Paul schlenderte eine der Hauptstraßen entlang Richtung Markthallen und sah diese von Weitem. Es waren architektonisch sehr schöne Gebäude, die sich wunderbar in das umgebende Stadtbild einfügten. Dort angekommen, genehmigte er sich erst einmal einen Kaffee, den er in aller Ruhe genoss, während das Leben drum herum geschäftig ablief. Es war alles gemütlich hier, keine Hektik und kein Gehetze.
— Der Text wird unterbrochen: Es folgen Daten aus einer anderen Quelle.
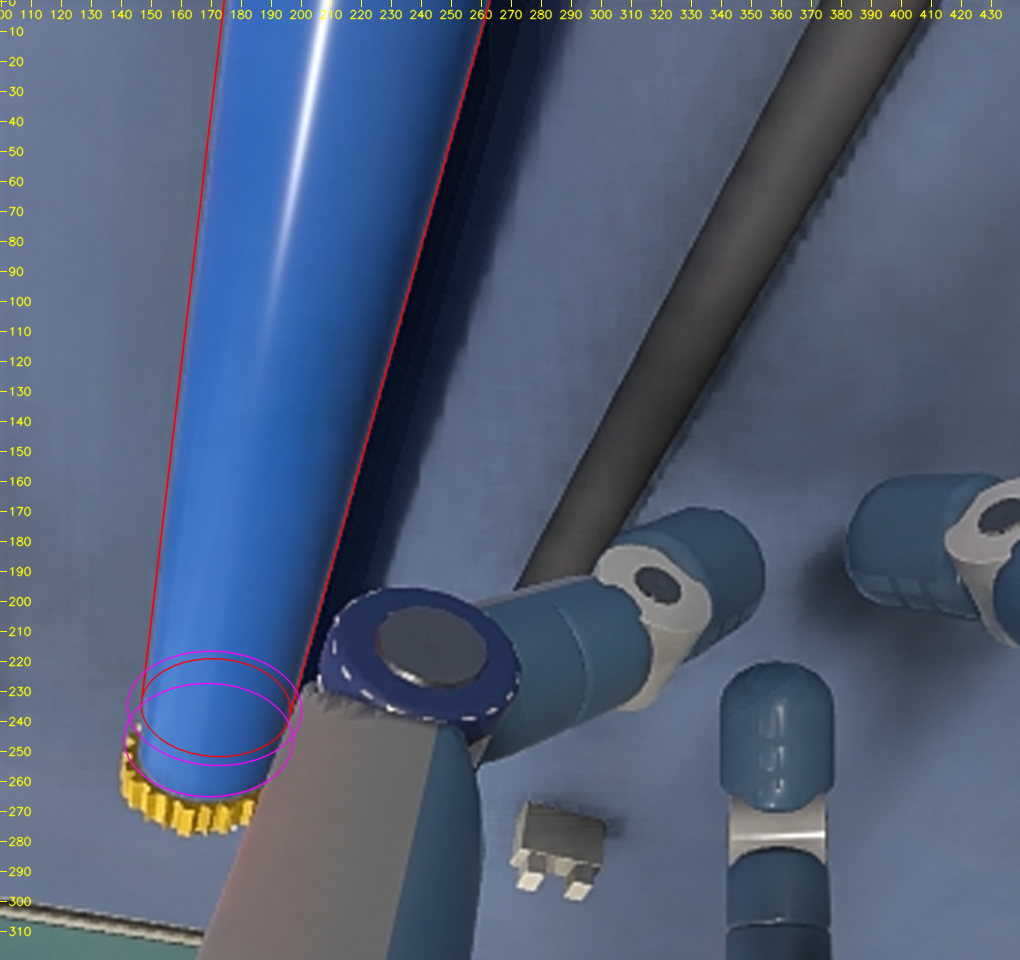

Als er seinen Kaffee ausgetrunken hatte, bog er nach rechts in die erste Halle und fand dort nur Obst, Gemüse und Fleischstände vor, ein Gewirr von Stimmen und Gerüchen. Es wurden Waren angeboten, die er noch nie zuvor gesehen, geschweige denn gegessen hatte. Er vernahm ein buntes, herrliches Treiben, ohne jede Hektik oder Aufgeregtheit, das genaue Gegenteil von ihm zu Hause. Dann betrachtete er die ausgelegten Waren und schlenderte von Stand zu Stand. Als er einmal rundherum gegangen war, ging er in die gegenüberliegende Halle. Dort wurde nur Fisch angeboten. Es war eine unglaubliche Vielfalt, die er so auch noch nie gesehen hatte. Er drehte ganz langsam Runde um Runde, um nur ja nicht einen Stand zu verpassen. Es war aufregend und spannend. Nachdem er alles in den Hallen gesehen hatte, ging er wieder nach draußen, setzte sich in die Sonne und bestellte sich einen Kaffee, sowie einen großen Becher Eis mit Sahne. Als er alles in Ruhe genossen hatte und mit allem fertig war, begab er sich auf die Rückseite der Hallen, wo Einheimische aus ihren Privatgärten Obst, Gemüse und Kräuter anboten. Er durfte hier und da etwas kosten und es war die reinste Gaumenfreude. Auch Gewürze wurden angeboten. Leider standen ganz viele Wörter, die auf den Schildern geschrieben waren, nicht in seinem kleinen Lexikon, so dass er nur riechen oder schmecken konnte. Das Angebot war gigantisch. Ganz am Ende der Marktstände war ein Stand, dessen Verkäuferin eine ältere Frau war. Ihr Alter war für Paul nicht zu schätzen, da ihre Haut von der Sonne ganz braun gebrannt und runzelig war. Sie konnte fünfzig Jahre alt sein, aber auch fünfundsiebzig. Das Geschäft schien bei ihr an diesem Markttag nicht zu florieren, da die Stände vor ihr ziemlich leer gekauft waren. Paul entschied sich, sechs frische Orangen bei ihr zu kaufen.

Die Verkäuferin und er schauten sich an und er konnte sich an ihr nicht satt sehen. Es quoll so viel Liebe und Güte aus ihren Augen, die ihn magisch anzogen. Sie lächelten sich zu und er ging Richtung Halleneingänge. Auf dem Weg dorthin sah er einen Blumenstand, der nicht nur einzelne Blüten verkaufte, sondern auch farblich wunderbar zusammengestellte Sträuße. Einen davon erwarb er und ging zurück zu der alten Verkäuferin. Sie bediente gerade ein junges Pärchen. Als dieses gegangen war, überreichte er ihr den soeben gekauften Strauß. Erst kniff sie die Augen zusammen und musterte Paul von oben bis unten, nach dem Motto „Was soll das?“ Er ermutigte sie, sein Geschenk anzunehmen. Sie zögerte noch, aber dann sah er, wie ihr eine Träne die Wange runterlief. Er lächelte sie an und verabschiedete sich. Ihm kam der Gedanke: Wann hatte diese Frau zuletzt von jemandem einen Blumenstrauß bekommen? Vielleicht war das schon viele Jahre her.

So einen schönen Tag, mit derart viel Freude und vielen Erlebnissen, hatte er lange nicht mehr gehabt. Sein Tag war gelaufen und er hatte auch das Gefühl, einen Menschen glücklich gemacht zu haben.